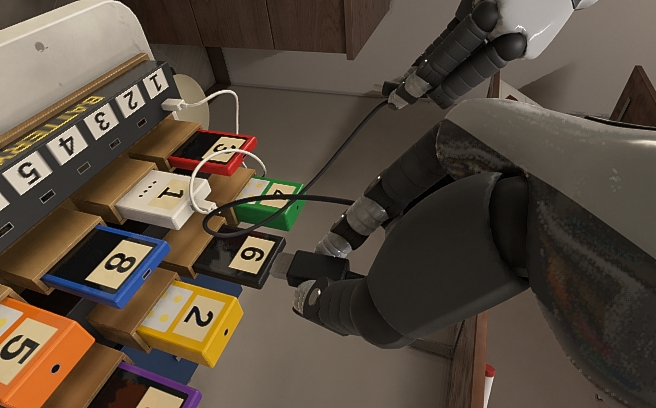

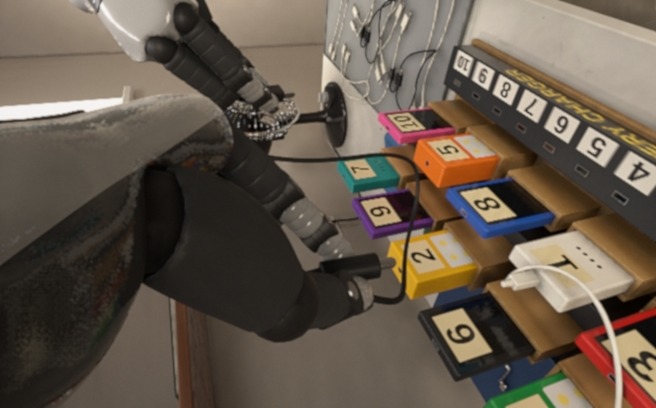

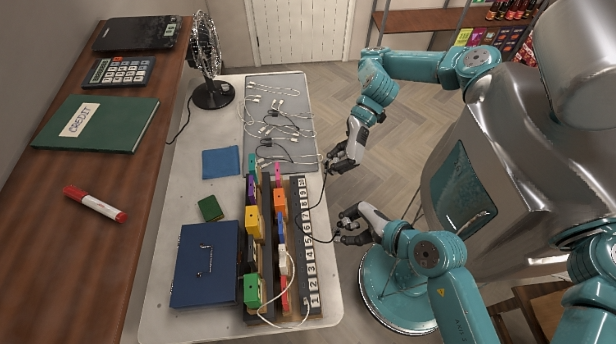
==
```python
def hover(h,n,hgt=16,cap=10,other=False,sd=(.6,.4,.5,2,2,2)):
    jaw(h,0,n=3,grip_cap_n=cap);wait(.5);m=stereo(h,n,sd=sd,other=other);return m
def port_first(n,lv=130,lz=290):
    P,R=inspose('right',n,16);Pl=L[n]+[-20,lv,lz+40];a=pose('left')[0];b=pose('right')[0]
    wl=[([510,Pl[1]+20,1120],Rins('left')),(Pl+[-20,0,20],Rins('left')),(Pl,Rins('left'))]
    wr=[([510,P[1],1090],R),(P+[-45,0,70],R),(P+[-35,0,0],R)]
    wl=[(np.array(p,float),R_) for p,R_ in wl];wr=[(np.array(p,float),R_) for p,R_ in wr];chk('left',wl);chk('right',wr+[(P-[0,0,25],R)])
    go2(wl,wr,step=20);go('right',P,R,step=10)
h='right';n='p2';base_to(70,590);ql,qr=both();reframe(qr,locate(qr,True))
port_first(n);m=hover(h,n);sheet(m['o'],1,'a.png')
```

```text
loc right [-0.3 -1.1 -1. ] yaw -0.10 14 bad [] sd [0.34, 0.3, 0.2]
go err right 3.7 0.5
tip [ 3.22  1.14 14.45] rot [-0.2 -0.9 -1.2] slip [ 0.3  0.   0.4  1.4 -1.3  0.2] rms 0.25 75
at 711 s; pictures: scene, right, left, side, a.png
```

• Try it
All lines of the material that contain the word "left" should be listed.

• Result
    P,R=inspose('right',n,16);Pl=L[n]+[-20,lv,lz+40];a=pose('left')[0];b=pose('right')[0]
    wl=[([510,Pl[1]+20,1120],Rins('left')),(Pl+[-20,0,20],Rins('left')),(Pl,Rins('left'))]
    wl=[(np.array(p,float),R_) for p,R_ in wl];wr=[(np.array(p,float),R_) for p,R_ in wr];chk('left',wl);chk('right',wr+[(P-[0,0,25],R)])
at 711 s; pictures: scene, right, left, side, a.png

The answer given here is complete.